A fellow RD, Elizabeth Ward, recently offered suggestions for eating healthy while traveling in aUSA Today article. Definitely a timely topic as we plow through August and continue our summer getaways by car, train and plane. Traveling can be a great excuse to go into “I’m on vacation” mode and opt for high fat, high sugar snacks and meals.
My husband is used to the rigmarole I go through every time we go away. No road trip of ours is complete without a cooler packed with sandwiches, fruit, and water. There is also a bag of dried foods like cereal, pretzels, and healthy bars that won’t melt in the car.
On road trips, the highways beg for you to pullover and indulge in Carvel, McDonald’s, or other fattening fare. Packing a cooler can help you avoid the sudden impulse to stifle tummy rumbles with fried food, soda and candy. Do it the night before your trip so it’s one less thing to worry about the morning you hit the road. If you don’t have time or room for bringing food, many roadside picks are better than others. Elizabeth Ward offers suggestion of meals under 550 calories at popular stops including Subway and McDonald’s.
Here’s a few more suggestions to add to her list:
Dunkin Donuts:Many choices off of their DD Smart List are lower calorie and fat.
Grande Strawberry Banana Vivanno Smoothie made with non-fat milk (270 calories, 5g fat, 7g fiber, 15g protein)
Reduced-fat turkey bacon with cholesterol-free egg & reduced-fat white cheddar sandwich (350 calories, 11g fat, 3g fiber, 20g protein)
Local deli/sandwich shop:
Always try to opt for your turkey, roast beef or grilled veggies on bread vs. a bagel, hero or other type of roll. Typically the bread will have less calories than most large rolls.
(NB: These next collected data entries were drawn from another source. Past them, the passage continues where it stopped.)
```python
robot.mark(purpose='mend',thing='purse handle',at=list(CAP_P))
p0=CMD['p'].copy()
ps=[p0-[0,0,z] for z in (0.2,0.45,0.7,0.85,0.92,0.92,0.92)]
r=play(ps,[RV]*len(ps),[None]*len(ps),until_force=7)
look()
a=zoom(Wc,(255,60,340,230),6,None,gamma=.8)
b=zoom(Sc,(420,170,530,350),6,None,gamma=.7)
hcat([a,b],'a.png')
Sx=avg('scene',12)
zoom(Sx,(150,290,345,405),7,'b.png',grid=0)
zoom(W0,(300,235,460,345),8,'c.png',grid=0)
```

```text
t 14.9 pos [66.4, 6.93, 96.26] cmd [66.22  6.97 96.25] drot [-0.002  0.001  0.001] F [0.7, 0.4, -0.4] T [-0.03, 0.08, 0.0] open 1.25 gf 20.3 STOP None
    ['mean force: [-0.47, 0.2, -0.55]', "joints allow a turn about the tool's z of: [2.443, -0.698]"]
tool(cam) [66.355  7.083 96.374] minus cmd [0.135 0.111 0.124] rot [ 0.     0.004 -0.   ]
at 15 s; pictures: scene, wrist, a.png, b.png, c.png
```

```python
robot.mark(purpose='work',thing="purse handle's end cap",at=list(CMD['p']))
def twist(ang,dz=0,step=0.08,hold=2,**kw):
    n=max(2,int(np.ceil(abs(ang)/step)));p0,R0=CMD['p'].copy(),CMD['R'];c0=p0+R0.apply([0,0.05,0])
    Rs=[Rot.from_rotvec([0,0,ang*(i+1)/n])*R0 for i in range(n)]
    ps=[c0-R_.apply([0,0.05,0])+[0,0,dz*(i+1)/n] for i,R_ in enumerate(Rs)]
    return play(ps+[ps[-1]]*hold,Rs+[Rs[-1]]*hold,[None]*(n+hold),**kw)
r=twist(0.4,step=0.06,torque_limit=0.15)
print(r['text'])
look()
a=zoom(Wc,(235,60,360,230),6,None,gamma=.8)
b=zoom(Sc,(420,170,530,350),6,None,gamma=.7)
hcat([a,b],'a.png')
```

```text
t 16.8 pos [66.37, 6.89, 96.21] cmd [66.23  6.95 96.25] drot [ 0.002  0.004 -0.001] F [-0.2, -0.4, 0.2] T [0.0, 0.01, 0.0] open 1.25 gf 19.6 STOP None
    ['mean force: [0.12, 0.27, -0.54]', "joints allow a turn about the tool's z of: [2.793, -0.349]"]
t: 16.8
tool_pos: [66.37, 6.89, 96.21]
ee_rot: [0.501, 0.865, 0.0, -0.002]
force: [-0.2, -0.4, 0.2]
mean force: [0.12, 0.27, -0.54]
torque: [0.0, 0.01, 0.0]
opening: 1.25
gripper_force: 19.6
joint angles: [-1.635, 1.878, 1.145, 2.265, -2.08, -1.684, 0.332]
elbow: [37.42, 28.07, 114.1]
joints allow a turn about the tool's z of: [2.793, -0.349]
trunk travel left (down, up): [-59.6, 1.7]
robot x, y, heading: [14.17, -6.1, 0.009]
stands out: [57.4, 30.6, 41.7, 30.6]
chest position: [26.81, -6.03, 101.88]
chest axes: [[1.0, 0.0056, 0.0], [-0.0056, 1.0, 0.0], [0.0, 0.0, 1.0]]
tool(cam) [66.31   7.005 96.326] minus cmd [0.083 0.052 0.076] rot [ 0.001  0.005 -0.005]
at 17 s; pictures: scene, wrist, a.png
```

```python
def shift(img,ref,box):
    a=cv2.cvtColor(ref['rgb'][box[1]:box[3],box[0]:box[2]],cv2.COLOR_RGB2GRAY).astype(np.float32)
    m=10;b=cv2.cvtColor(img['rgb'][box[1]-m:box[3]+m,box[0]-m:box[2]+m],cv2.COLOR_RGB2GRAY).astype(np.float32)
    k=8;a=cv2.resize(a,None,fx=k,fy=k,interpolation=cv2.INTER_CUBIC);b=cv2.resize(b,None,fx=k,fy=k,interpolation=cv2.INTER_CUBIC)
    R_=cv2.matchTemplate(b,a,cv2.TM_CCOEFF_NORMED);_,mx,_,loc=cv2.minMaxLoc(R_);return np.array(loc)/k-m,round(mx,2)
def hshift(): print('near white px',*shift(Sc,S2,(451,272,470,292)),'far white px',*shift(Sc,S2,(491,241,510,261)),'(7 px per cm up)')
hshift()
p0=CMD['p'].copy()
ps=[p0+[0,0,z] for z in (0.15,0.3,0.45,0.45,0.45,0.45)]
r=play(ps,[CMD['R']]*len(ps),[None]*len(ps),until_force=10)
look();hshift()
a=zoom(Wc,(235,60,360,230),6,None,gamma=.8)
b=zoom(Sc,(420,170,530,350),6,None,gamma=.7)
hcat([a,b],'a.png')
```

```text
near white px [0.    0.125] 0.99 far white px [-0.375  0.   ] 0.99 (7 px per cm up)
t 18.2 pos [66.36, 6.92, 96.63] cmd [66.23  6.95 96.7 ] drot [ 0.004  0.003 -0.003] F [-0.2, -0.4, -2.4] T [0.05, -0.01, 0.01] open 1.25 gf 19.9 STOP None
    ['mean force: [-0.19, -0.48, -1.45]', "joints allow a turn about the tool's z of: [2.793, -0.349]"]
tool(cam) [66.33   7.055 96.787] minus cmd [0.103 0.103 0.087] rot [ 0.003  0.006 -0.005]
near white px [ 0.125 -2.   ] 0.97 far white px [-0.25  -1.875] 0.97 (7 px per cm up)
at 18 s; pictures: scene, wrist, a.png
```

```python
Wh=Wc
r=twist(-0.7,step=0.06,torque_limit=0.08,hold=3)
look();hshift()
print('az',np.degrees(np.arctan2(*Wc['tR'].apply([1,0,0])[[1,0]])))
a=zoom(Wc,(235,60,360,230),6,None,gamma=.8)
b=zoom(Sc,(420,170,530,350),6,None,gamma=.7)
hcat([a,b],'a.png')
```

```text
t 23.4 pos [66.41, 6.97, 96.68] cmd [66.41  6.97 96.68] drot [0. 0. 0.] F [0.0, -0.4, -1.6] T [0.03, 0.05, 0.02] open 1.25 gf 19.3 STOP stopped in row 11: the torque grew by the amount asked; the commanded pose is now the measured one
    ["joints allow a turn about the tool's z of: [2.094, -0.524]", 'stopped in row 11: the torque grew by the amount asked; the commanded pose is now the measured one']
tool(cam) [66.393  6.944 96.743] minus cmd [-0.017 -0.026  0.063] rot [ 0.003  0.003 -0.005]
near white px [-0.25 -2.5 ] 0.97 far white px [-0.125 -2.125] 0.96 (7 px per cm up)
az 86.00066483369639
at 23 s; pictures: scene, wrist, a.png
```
Get mustard or low-fat mayo vs. regular mayo.
Top your sandwiches with lettuce and tomato for extra fiber.
If you get cheese, ask for one slice, which averages around 70-100 calories and approximately 7g fat. Delis tend to add several slices of cheese and this can tally up quickly.
If there is a salad option, opt for grilled chicken or hard-cooked eggs for added protein. Choose a low-fat dressing and go easy with or avoid the cheese.
Ice cream or frozen yogurt stops:
Go for a "kiddie” or small size of regular or low-fat ice creams/frozen yogurt.
Avoid large sizes, shakes and added toppings.
Pick a sugar cone over a waffle cone. Waffle cones tend to hold more ice cream, meaning more fat and calories.
On our road trips, once we arrive at our destination I seek out the nearest grocery store. I buy milk for my cereal, more fruit, water, and maybe sandwich fixings if we are in the Adirondacks and planning some day hikes. Usually the rooms we stay in have a small refrigerator. If not, I pick up a bag of ice to keep perishables in the cooler.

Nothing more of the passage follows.